The only other classes sharing a common size are $(4)$ and $(4,2)$ but these turn out to be fixed. (I've included a proof below.) From the character table and the equation $\chi^t(g^t) = \chi(g)$ one then gets the action on characters:

$$ (5,1) \leftrightarrow (2,2,2), \ (2,1,1,1,1) \leftrightarrow (3,3), \ (4,1,1) \leftrightarrow (3,1,1,1). $$

Incidentally, this gives a nice way to construct the 'exceptional' reflection representations labelled by $(3,3)$ and $(2,2,2)$: just apply $t$ to the natural permutation module, and take the non-trivial constituent.

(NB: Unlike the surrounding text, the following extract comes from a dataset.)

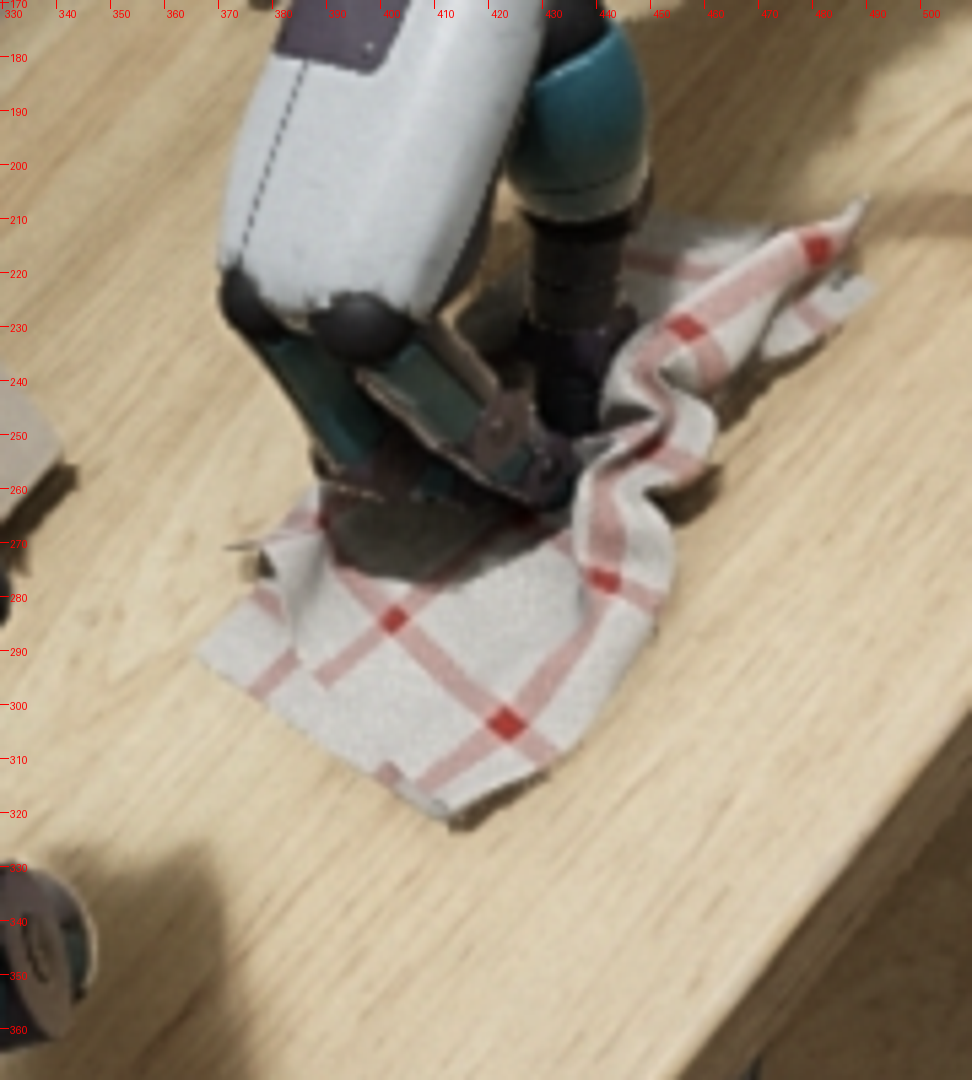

As expected from Brauer's Permutation Lemma, the actions of $t$ on conjugacy classes and characters have the same cycle type.

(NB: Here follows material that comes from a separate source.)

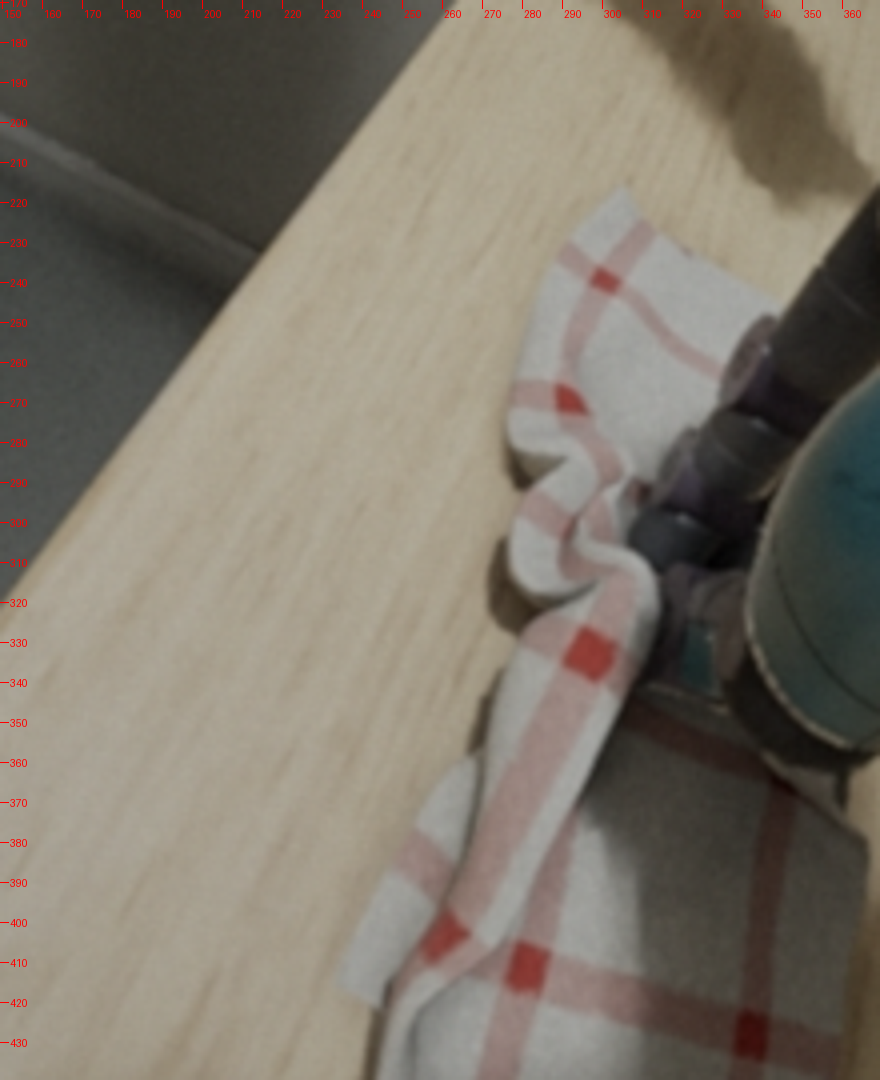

Construction of $t$. Let $H \cong S_5$ be the transitive subgroup of $S_6$ given by the action of $S_5$ on its $6$ Sylow $5$-subgroups. By identifying $S_6/H$ with $\{1,\ldots,6\}$ we can define $t$ to be the map $S_6 \rightarrow \mathrm{Sym}(S_6/H)$. Since $(1,2,3)(4,5) \in S_5$ acts as a $6$-cycle on the Sylow $5$-subgroups of $S_5$, $H$ contains a $6$-cycle. Hence a $6$-cycle acting on $S_6/H$ has a fixed point, so must have cycle type $(3,2)$. Similarly $H$ contains a $4$-cycle, so $t$ sends $4$-cycles to $4$-cycles.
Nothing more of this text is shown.